Giorgio Barbieri: “La Cremo è ripartita subito. Buon segno. Botturi diesse entusiasta. Un saluto a Giacchetta”
"Oggi la firma del nuovo direttore sportivo, ieri l'annuncio delle date e della località del ritiro montano. La Cremonese stavolta non si è fermata molto a riflettere dopo la retrocessione. E' certamente un buon segno, ma è soprattutto la conferma che il cavaliere Giovanni Arvedi rimane al timone della nave dopo che nei mesi scorsi si era parlato di cordate straniere pronte a mettere le mani sulla società grigiorossa. La proprietà resta cremonese, uno dei pochi casi in Italia di un patron di casa.
Il nuovo direttore sportivo è il bresciano Christian Botturi, classe 1980, giovane ma con una lunga gavetta alle spalle. E' stato l'artefice della promozione del Mantova in serie B, ha lavorato anche in grossi club. Non lo conosco e quindi non posso dare dei giudizi, che arriveranno quando avrà cominciato ad operare. Mi sono però informato e tutti quelli che lo hanno conosciuto mi hanno parlato di un ragazzo entusiasta, capace di lavorare sui giovani, non legato ad alcun procuratore in particolare, sempre presente nello spogliatoio. Mi sembra una scelta fatta per riprogrammare un cammino diverso da quello delle ultime stagioni. Forse un po' più al ribasso nelle ambizioni ma non per questo meno impegnativo. Permettetemi di salutare Simone Giacchetta, che avrà commesso certamente parecchi errori, ma che sul curriculum suo e della Cremonese ha scritto due promozioni e mezza. Ma anche due retrocessioni. Sulla prima ha certamente sbagliato molto, sulla seconda ha solo fatto quello che l'allenatore gli aveva chiesto.

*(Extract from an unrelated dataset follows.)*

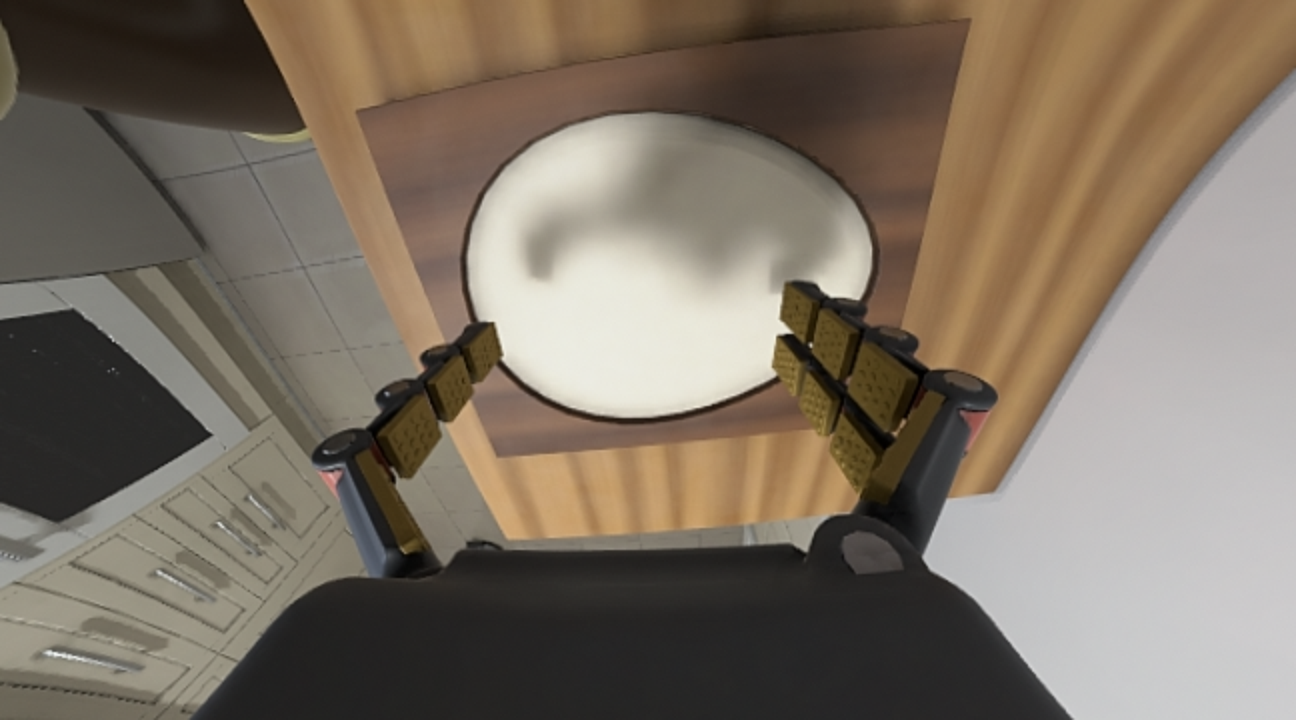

Il ritiro sarà a Ronzone in Val di Non, ad una altezza sicuramente meno folle di quella di Livigno. Un ritiro più lungo, dal 26 luglio al 6 agosto, per ossigenare un gruppo che dovrà essere pronto a battaglie più dure di quelle dell'anno calcistico che si è appena chiuso.
Ora per chiudere i conti mancano l'allenatore (Giampaolo e Nicola sono ancora sotto contratto) e la scelta dei giocatori. Se ho ben capito la società punta ad uno svecchiamento del gruppo e alla non riconferma di molti elementi datati anagraficamente. Una raccomandazione: non perdiamo Stuckler, un giocatore cresciuto e qui e che può essere uno dei protagonisti in maglia grigiorossa”.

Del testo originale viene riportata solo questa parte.